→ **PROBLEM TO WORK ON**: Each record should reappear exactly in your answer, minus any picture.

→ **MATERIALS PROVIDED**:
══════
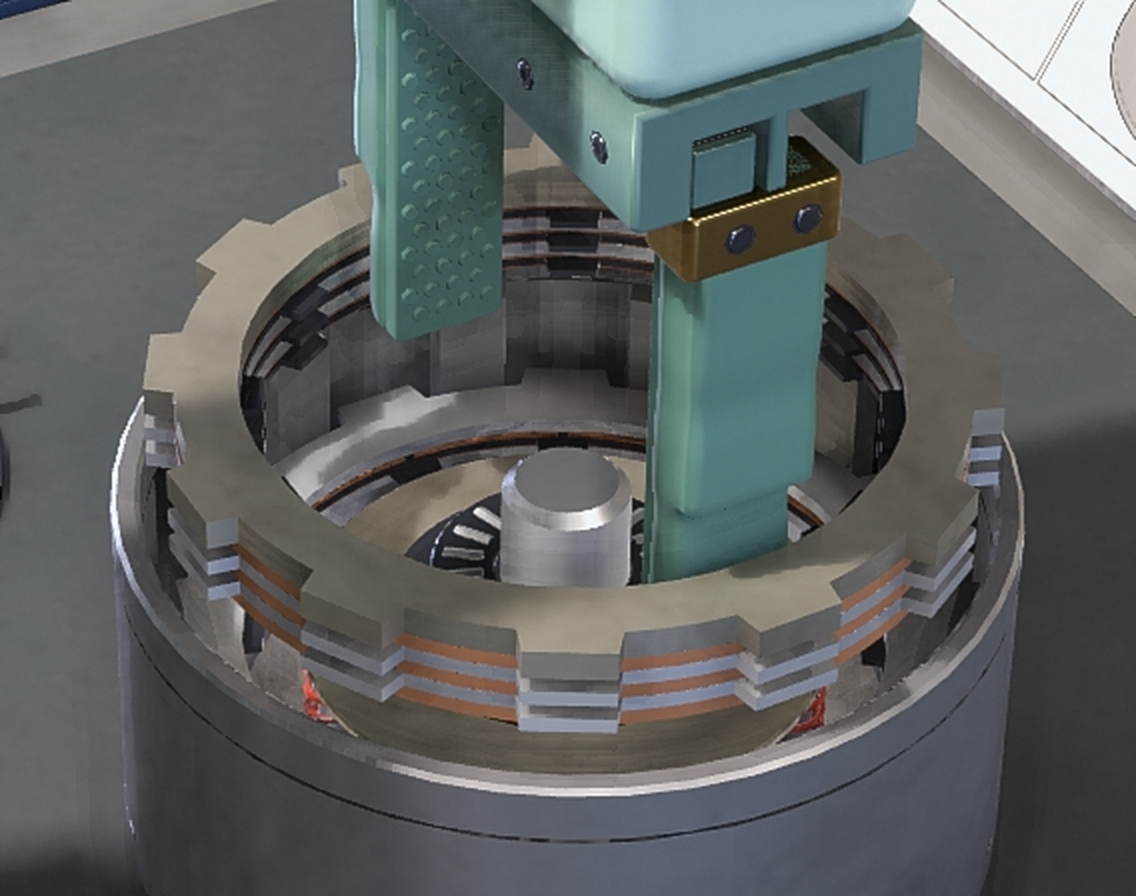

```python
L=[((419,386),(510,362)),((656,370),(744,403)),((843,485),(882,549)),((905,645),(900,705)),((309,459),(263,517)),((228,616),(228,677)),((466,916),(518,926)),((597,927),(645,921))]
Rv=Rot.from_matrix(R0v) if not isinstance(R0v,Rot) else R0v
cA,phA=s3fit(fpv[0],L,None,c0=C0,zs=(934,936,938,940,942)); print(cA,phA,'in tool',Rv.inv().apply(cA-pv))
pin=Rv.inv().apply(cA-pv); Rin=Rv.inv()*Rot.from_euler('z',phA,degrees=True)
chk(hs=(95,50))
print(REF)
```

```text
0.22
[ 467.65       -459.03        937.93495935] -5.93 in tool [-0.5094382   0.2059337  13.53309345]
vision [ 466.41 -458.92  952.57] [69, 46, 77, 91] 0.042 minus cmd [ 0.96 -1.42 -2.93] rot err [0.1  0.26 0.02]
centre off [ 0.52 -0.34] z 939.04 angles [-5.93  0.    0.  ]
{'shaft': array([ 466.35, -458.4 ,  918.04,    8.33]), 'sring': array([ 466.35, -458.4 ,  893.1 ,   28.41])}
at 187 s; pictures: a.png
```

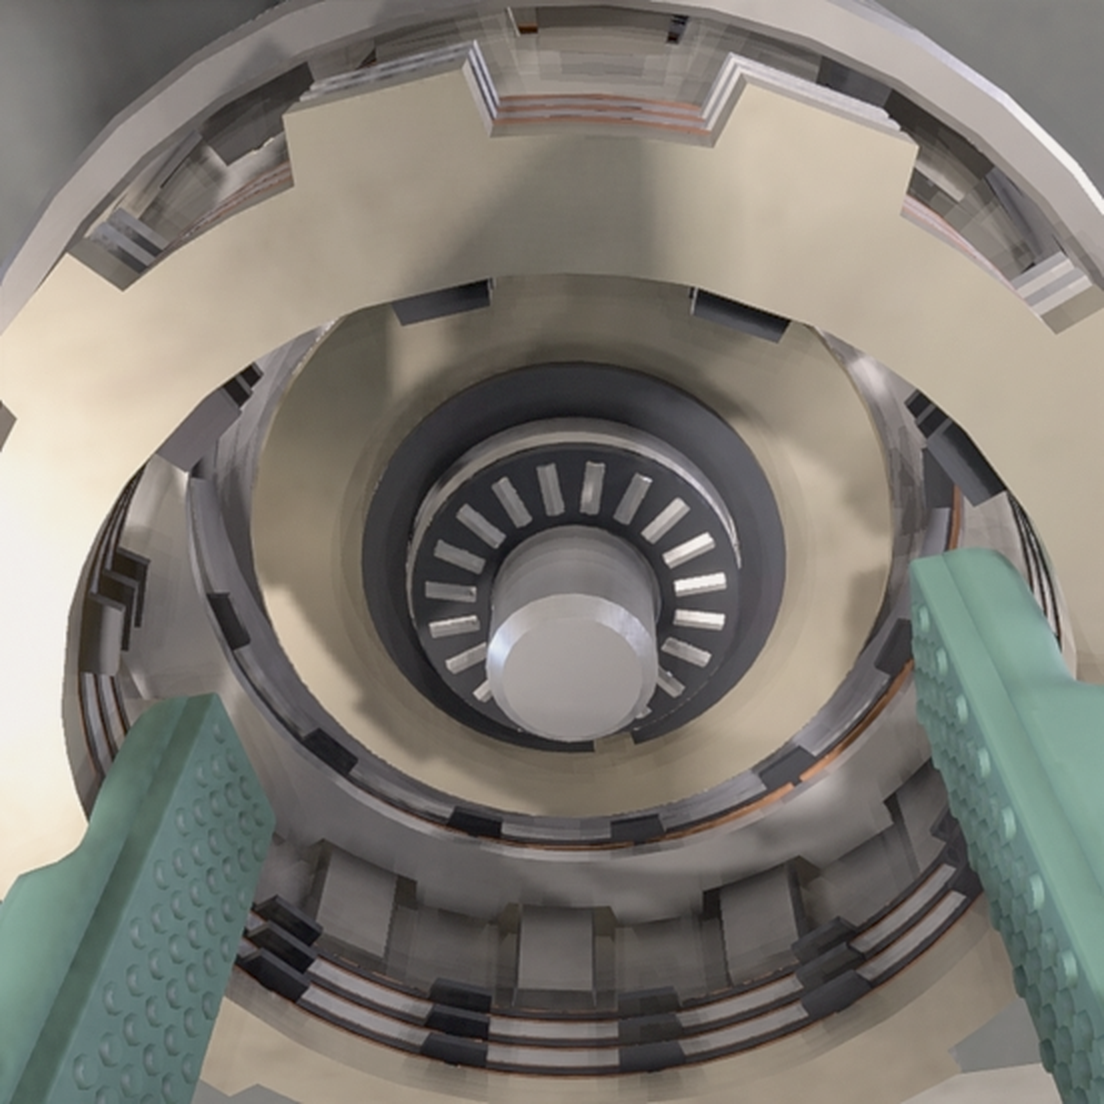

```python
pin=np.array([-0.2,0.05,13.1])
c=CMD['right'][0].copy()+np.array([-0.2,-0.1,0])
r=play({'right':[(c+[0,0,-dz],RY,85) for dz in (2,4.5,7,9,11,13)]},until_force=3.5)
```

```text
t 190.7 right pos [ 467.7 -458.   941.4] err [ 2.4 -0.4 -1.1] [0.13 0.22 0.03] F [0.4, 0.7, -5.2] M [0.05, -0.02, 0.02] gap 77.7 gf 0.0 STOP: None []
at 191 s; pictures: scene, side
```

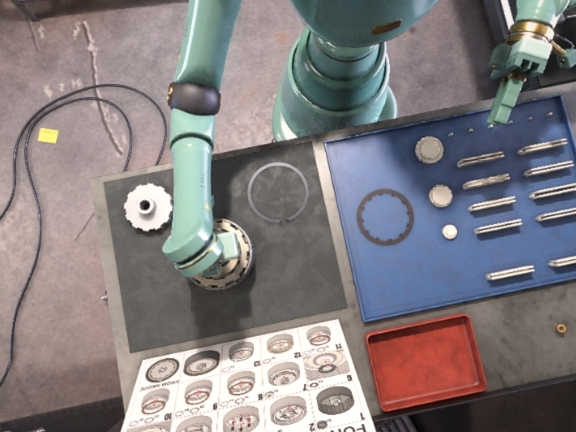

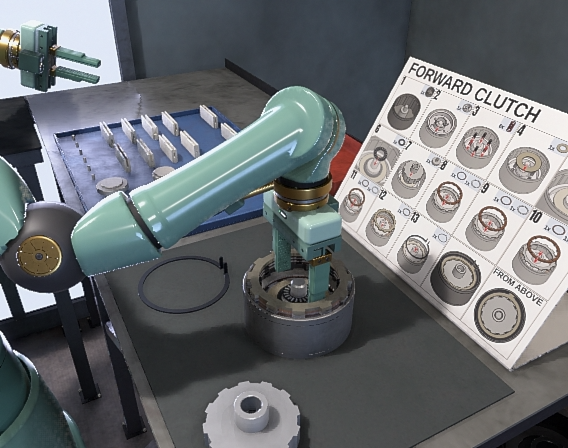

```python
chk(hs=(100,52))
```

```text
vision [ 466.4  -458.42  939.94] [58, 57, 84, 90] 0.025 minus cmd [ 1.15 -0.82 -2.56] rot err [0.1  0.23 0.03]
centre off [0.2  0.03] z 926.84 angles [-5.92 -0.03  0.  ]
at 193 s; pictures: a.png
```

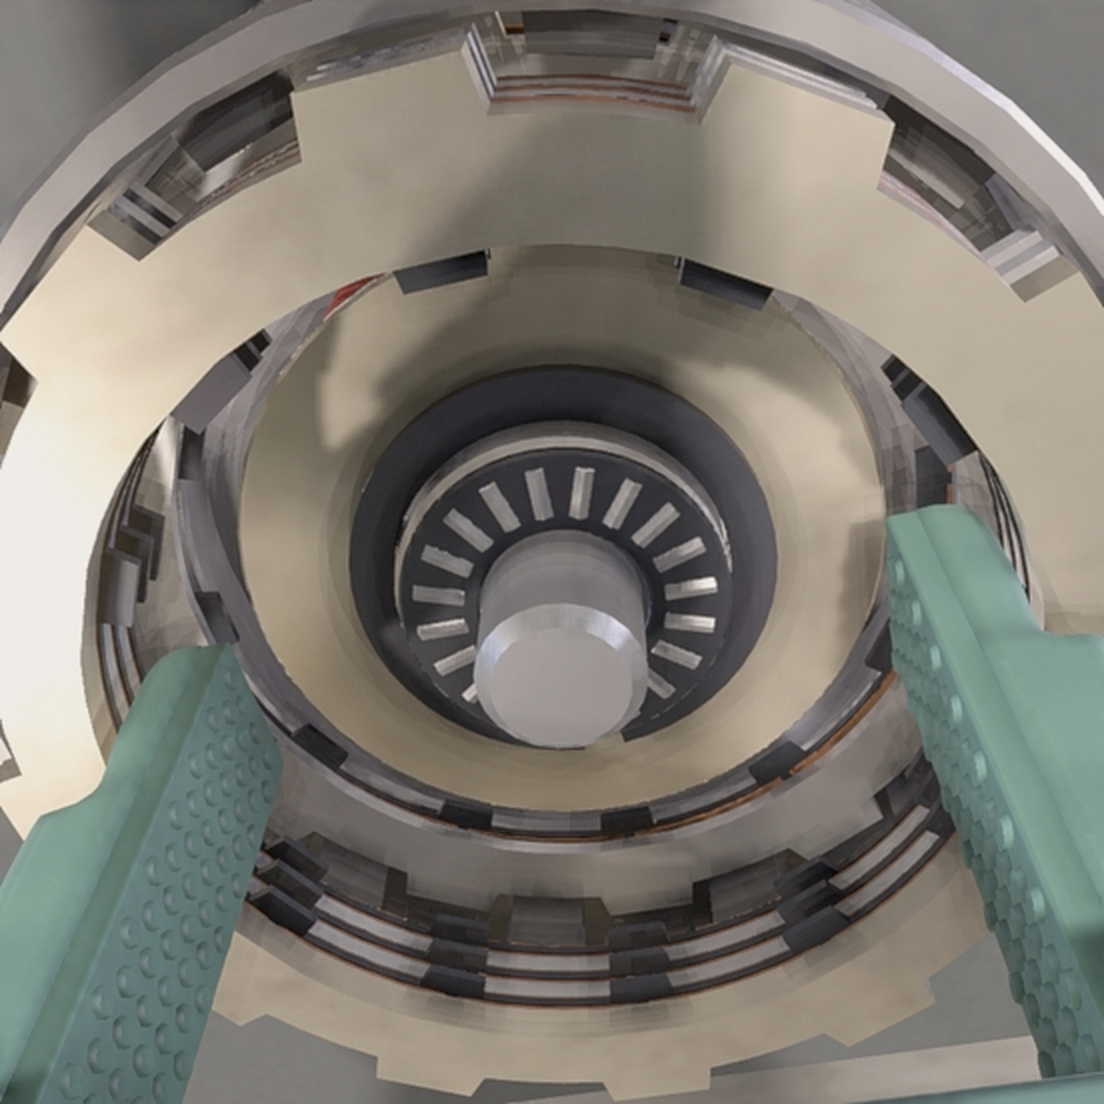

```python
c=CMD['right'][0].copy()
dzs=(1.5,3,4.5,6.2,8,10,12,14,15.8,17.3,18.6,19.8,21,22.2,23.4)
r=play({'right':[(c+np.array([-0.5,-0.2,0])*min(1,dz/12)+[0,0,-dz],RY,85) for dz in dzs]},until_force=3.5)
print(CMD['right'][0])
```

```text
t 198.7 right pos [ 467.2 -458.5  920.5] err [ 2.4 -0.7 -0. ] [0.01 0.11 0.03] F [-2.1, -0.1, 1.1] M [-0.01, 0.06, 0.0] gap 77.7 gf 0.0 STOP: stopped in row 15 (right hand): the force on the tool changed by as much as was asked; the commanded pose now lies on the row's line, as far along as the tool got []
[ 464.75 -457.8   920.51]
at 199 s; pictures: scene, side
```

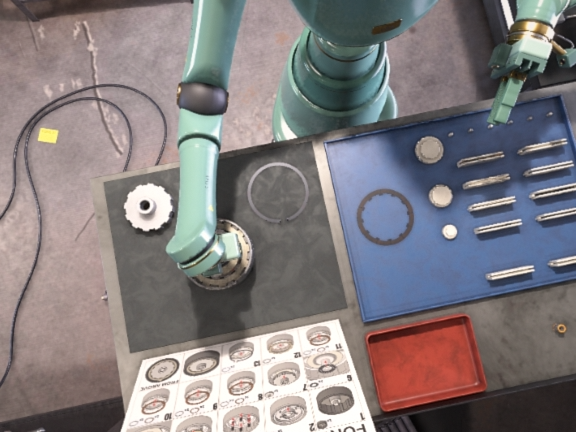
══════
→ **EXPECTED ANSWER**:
```python
L=[((419,386),(510,362)),((656,370),(744,403)),((843,485),(882,549)),((905,645),(900,705)),((309,459),(263,517)),((228,616),(228,677)),((466,916),(518,926)),((597,927),(645,921))]
Rv=Rot.from_matrix(R0v) if not isinstance(R0v,Rot) else R0v
cA,phA=s3fit(fpv[0],L,None,c0=C0,zs=(934,936,938,940,942)); print(cA,phA,'in tool',Rv.inv().apply(cA-pv))
pin=Rv.inv().apply(cA-pv); Rin=Rv.inv()*Rot.from_euler('z',phA,degrees=True)
chk(hs=(95,50))
print(REF)
```

```text
0.22
[ 467.65       -459.03        937.93495935] -5.93 in tool [-0.5094382   0.2059337  13.53309345]
vision [ 466.41 -458.92  952.57] [69, 46, 77, 91] 0.042 minus cmd [ 0.96 -1.42 -2.93] rot err [0.1  0.26 0.02]
centre off [ 0.52 -0.34] z 939.04 angles [-5.93  0.    0.  ]
{'shaft': array([ 466.35, -458.4 ,  918.04,    8.33]), 'sring': array([ 466.35, -458.4 ,  893.1 ,   28.41])}
at 187 s; pictures: a.png
```


```python
pin=np.array([-0.2,0.05,13.1])
c=CMD['right'][0].copy()+np.array([-0.2,-0.1,0])
r=play({'right':[(c+[0,0,-dz],RY,85) for dz in (2,4.5,7,9,11,13)]},until_force=3.5)
```

```text
t 190.7 right pos [ 467.7 -458.   941.4] err [ 2.4 -0.4 -1.1] [0.13 0.22 0.03] F [0.4, 0.7, -5.2] M [0.05, -0.02, 0.02] gap 77.7 gf 0.0 STOP: None []
at 191 s; pictures: scene, side
```



```python
chk(hs=(100,52))
```

```text
vision [ 466.4  -458.42  939.94] [58, 57, 84, 90] 0.025 minus cmd [ 1.15 -0.82 -2.56] rot err [0.1  0.23 0.03]
centre off [0.2  0.03] z 926.84 angles [-5.92 -0.03  0.  ]
at 193 s; pictures: a.png
```


```python
c=CMD['right'][0].copy()
dzs=(1.5,3,4.5,6.2,8,10,12,14,15.8,17.3,18.6,19.8,21,22.2,23.4)
r=play({'right':[(c+np.array([-0.5,-0.2,0])*min(1,dz/12)+[0,0,-dz],RY,85) for dz in dzs]},until_force=3.5)
print(CMD['right'][0])
```

```text
t 198.7 right pos [ 467.2 -458.5  920.5] err [ 2.4 -0.7 -0. ] [0.01 0.11 0.03] F [-2.1, -0.1, 1.1] M [-0.01, 0.06, 0.0] gap 77.7 gf 0.0 STOP: stopped in row 15 (right hand): the force on the tool changed by as much as was asked; the commanded pose now lies on the row's line, as far along as the tool got []
[ 464.75 -457.8   920.51]
at 199 s; pictures: scene, side
```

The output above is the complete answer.